I was talking to Lisa Tasdemir, a dealer from Bainbridge Island, and she talked about how, at the Bushell auctions, the auctioneer actually made sense and didn't rattle you. It's a low-key auction, no shouting or rat-a-tat-tat bluster like at a cattle auction.

Tasdemir said, "And they don't go from bids of $50, $55, and then suddenly jump to $75. It's a steady, comfortable flow. And they also tell you if something is broken or cracked. And the family is so nice. They're always helping you load your car, whether it's raining or cold."

On Tuesday I was watching Dave Ownbey individually wrap in newspapers dozens of pieces of glassware to take home in cardboard boxes. He and his wife have an antique business that specializes in glassware, and he had spotted this good deal.

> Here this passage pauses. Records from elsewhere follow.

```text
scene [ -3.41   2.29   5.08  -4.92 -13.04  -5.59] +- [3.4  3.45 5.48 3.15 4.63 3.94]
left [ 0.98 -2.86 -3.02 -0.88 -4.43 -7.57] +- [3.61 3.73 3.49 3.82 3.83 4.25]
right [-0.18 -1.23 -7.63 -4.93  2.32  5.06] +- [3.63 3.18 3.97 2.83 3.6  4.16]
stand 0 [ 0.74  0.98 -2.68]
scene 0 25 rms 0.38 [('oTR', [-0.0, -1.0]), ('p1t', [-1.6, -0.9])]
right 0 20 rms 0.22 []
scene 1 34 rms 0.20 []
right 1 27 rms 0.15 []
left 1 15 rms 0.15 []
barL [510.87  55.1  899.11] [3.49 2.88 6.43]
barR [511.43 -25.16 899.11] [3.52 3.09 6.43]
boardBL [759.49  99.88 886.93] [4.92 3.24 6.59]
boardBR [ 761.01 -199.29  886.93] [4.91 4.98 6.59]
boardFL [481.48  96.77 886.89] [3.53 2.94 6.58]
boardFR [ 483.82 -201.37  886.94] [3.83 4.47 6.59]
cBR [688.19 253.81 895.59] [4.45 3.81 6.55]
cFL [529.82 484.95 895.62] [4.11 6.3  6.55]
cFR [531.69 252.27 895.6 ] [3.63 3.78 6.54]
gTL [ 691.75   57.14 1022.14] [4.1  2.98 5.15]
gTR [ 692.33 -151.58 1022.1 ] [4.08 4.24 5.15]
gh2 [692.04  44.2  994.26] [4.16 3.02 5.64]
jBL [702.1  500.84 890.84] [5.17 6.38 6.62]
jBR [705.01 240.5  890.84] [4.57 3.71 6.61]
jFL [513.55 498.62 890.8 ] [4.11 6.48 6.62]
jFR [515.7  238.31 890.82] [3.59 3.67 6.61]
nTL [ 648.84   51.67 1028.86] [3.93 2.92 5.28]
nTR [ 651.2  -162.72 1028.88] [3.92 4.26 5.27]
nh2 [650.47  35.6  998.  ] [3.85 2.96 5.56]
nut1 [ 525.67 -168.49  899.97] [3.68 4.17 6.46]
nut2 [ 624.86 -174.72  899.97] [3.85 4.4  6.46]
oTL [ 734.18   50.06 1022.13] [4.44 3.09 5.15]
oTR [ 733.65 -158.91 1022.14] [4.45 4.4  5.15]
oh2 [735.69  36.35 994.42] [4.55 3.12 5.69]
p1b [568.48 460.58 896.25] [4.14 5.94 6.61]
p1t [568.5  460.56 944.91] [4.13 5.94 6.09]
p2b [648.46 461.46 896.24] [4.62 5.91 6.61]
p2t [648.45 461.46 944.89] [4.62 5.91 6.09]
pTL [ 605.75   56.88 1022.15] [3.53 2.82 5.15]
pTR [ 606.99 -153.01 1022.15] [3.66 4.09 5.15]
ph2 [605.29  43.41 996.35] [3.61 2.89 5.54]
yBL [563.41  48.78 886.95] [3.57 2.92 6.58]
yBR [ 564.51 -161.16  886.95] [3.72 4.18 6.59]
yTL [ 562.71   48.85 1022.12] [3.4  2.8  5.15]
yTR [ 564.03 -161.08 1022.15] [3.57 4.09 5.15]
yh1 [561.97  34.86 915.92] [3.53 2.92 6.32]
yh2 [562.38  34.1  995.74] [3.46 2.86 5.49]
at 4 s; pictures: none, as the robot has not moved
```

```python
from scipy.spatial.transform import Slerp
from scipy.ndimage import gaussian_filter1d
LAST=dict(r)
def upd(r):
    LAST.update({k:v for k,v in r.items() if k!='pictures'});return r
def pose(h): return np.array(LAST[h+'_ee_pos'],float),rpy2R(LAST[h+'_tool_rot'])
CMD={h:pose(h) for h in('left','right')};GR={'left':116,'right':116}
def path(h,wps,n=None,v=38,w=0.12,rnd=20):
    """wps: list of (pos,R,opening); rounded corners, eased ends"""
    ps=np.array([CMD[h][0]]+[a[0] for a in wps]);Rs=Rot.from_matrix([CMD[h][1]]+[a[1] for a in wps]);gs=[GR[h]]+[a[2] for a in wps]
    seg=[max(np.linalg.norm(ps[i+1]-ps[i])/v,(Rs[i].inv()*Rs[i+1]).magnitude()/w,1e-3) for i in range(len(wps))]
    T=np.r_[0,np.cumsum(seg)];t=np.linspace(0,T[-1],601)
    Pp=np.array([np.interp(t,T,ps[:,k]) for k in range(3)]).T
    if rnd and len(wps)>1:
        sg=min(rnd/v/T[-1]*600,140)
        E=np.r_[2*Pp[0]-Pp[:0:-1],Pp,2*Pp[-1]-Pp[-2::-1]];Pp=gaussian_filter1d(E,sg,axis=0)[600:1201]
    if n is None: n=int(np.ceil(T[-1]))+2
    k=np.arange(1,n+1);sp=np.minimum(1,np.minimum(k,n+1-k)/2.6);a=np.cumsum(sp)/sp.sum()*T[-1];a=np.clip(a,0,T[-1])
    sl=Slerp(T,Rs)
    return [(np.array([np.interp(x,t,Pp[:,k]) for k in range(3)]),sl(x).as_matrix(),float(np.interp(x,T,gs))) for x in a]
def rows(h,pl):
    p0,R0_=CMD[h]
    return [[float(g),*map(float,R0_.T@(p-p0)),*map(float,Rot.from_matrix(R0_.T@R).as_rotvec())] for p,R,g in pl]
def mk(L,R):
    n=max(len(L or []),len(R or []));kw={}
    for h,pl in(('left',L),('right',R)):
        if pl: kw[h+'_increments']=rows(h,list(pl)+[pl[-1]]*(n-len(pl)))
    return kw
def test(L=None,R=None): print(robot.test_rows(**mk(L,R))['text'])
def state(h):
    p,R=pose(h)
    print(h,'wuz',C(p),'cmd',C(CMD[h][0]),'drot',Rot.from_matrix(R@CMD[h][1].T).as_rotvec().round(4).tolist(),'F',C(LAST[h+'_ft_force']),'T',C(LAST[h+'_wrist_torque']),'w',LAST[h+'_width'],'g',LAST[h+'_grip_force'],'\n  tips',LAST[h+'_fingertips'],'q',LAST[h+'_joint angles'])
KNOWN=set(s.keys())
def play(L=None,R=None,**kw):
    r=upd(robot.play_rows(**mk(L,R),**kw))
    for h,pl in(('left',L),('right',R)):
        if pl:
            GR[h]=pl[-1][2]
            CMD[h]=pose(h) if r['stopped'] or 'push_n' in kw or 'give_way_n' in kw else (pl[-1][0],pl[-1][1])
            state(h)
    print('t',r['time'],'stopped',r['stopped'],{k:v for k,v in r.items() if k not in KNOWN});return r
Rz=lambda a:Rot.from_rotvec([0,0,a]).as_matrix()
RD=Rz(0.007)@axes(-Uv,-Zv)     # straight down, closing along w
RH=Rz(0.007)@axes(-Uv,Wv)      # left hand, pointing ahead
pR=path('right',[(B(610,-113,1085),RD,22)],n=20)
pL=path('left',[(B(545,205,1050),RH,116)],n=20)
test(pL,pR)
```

He had the high bid of $215 for the 140 pieces, and then $330 for another 68 pieces. He figured they'd resell for between four and six times that much.

He held up one of the antique glasses. At some other auction houses, you'd bid on that one glass, and then, if there were eight, pay eight times that much to buy the set. At Bushell's you simply bid on the lot.

"Put this in big letters in your story," he said. "WE WANT ANOTHER ONE!" He meant another Bushell's.

It won't happen, because this kind of history doesn't repeat itself.

John Bushell arrived in Seattle in 1889 with 35 cents in his pocket, and held his first auction in 1906. By 1916 he had done well enough to have built near Second and Virginia the Bushell's auction house that's been there ever since. In the office, you can see the old newspaper page with his tiny ad. He was a prohibitionist who was supposed to be too honest to succeed as an auctioneer.

But Bushell said that his business would survive because he'd be fair and not sell defective goods. Five generations later, that still is the principle guiding the auction house.

These days, Mary Bushell, 80, is the trustee of the business. There are two other sisters, Margaret Boyle and Salle Hardman (a fourth has passed away). One of the auctioneers, Bill Boyle, is married to Margaret. Two of Salle's sons work full time at the auction, a third works part time. The only two outsiders working there have been longtime family friends.

They've never wavered in how they conducted business. No minimum bids, because if you're going to put a price on things, then that's a retail store, not an auction house. No credit cards. If you have to pay cash or check, maybe you won't bid on something you really didn't need.

The schedule never changes. On Fridays and Mondays are the previews. On Tuesday at 10 a.m. the auction starts, stopping for a lunch break and then continuing until 3:30 or so. About once a month there is a night auction on Tuesdays for the higher-priced items, and because it requires so much work, there is no day auction the following Tuesday.

No computers. Receipts are kept in alphabetized shoeboxes in the basement. In the cramped office at the front, the most modern piece of equipment is a well-worn fax machine. One of the counters is a piece of board on top of an ancient metal safe.

"Right before World War I, the German consulate was moving out of town, and we sold all the office furniture. The safe was too big and heavy, so we kept it," Mary Bushell said.

Mary tries to act like a no-nonsense type. But the customers keep coming and telling her how much they'll miss it all, and Mary's eyes well up just talking about it.

"I'm sad," she said. "I'm sad."

The main floor of the building is about 6,500 square feet. The property has an assessed value of $842,400; the old building, only $1,000. A rule of thumb is that assessments are 70 to 80 percent of the selling price. If the property were combined with a parking garage that's adjacent, then that would make a big enough parcel for a high-rise.

The Bushell's regulars know that's progress. Some have been coming here for decades.

Now there are only 10 more Tuesdays at Bushell's, and there isn't much else they can tell each other, but to keep repeating, "I'll miss it."